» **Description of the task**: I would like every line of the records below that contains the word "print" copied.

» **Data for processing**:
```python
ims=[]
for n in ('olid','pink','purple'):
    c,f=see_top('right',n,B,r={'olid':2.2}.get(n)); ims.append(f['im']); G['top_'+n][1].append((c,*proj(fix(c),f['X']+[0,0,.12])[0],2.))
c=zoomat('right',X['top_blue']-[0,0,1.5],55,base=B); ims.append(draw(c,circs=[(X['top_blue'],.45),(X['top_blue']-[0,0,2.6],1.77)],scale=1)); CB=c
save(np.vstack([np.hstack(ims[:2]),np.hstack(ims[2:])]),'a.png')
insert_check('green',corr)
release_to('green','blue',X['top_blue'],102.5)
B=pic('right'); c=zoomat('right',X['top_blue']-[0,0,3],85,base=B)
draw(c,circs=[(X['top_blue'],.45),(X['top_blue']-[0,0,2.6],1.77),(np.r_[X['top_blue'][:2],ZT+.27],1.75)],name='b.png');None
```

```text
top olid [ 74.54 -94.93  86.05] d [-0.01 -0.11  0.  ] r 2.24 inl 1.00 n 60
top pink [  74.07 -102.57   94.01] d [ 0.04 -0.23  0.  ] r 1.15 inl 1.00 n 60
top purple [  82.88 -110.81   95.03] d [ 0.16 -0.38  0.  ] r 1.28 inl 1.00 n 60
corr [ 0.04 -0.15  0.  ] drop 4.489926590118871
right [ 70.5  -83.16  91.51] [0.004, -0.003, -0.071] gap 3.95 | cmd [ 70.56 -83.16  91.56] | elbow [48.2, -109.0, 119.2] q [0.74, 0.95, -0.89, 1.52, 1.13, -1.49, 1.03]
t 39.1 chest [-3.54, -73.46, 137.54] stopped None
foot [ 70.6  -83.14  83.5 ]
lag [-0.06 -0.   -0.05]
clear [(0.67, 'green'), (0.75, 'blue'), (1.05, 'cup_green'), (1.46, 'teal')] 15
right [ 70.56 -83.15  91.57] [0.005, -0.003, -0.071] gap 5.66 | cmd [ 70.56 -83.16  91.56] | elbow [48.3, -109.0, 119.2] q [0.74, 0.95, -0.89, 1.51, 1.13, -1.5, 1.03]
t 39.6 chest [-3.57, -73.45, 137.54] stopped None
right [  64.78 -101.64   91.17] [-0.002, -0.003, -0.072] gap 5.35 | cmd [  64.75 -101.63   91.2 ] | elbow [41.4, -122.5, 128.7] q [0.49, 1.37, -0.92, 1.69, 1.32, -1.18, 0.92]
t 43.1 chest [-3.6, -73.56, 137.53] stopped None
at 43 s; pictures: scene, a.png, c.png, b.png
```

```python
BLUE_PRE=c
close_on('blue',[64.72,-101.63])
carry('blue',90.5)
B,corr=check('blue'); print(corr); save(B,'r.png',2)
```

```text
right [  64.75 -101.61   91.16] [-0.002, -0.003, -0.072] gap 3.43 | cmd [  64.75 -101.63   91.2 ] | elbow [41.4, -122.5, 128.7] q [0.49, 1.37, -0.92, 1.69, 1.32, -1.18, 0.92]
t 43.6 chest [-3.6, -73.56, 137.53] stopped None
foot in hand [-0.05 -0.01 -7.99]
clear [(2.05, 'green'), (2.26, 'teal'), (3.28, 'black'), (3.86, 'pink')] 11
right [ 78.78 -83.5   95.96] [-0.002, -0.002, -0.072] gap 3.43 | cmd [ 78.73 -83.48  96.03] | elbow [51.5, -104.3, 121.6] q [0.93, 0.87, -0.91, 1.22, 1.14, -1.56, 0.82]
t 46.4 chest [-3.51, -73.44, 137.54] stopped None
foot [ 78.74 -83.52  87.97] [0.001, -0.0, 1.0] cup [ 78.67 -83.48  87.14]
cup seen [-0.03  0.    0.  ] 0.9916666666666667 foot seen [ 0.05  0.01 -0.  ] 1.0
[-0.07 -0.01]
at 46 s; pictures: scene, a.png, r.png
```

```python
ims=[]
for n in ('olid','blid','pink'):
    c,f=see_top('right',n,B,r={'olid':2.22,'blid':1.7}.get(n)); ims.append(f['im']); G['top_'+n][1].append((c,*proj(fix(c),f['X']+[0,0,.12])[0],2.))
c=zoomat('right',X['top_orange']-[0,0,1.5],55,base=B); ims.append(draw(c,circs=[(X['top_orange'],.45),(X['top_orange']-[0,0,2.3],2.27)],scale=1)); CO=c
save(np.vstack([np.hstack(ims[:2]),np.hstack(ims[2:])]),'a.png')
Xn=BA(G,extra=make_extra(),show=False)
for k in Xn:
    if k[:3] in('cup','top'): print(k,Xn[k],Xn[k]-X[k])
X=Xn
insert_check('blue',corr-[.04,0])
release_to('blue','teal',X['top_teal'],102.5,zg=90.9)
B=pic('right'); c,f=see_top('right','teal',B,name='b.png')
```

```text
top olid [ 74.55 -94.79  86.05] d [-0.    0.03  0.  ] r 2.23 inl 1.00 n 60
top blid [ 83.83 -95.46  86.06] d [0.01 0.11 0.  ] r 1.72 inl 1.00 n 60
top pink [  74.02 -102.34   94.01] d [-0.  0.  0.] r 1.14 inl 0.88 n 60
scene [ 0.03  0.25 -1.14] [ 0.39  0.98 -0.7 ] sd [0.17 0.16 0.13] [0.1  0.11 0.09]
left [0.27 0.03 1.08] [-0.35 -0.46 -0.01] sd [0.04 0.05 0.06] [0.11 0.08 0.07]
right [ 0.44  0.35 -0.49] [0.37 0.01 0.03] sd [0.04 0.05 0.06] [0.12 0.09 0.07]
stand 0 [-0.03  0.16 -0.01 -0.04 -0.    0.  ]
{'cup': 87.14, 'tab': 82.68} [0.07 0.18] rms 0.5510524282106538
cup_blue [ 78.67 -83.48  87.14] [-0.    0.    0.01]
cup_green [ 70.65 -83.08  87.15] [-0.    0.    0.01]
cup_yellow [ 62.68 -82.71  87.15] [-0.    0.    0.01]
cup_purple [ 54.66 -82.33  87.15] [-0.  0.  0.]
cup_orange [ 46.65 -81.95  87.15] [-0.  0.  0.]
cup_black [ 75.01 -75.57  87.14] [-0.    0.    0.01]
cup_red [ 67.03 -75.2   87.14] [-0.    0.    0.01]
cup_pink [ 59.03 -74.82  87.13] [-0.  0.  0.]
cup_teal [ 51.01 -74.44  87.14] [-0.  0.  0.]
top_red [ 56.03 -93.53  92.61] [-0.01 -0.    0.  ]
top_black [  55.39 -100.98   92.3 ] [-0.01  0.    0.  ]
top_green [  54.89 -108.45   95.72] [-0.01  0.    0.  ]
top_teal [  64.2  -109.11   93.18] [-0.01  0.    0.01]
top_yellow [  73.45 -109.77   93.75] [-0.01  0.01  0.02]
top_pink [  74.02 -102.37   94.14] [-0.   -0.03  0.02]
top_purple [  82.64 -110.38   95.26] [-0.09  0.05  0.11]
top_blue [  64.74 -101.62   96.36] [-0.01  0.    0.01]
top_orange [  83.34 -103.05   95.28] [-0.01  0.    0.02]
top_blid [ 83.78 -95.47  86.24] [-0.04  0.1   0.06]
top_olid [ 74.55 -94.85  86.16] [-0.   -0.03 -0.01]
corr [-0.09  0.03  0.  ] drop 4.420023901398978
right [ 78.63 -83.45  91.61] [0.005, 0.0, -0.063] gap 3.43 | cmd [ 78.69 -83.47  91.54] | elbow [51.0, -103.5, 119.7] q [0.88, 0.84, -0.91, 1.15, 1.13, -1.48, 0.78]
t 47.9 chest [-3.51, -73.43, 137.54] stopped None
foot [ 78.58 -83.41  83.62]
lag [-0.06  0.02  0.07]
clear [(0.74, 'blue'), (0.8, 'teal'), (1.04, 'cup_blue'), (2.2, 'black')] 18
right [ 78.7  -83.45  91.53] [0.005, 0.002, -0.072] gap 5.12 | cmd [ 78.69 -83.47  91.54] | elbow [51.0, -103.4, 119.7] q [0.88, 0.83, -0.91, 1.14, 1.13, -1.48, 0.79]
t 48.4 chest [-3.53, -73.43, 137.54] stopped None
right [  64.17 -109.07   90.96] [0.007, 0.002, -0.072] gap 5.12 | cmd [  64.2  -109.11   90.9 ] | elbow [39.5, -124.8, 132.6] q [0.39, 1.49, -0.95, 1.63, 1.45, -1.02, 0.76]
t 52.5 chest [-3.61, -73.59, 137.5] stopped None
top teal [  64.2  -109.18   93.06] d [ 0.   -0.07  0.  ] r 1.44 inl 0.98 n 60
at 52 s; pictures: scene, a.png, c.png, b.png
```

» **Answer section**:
B,corr=check('blue'); print(corr); save(B,'r.png',2)
    if k[:3] in('cup','top'): print(k,Xn[k],Xn[k]-X[k])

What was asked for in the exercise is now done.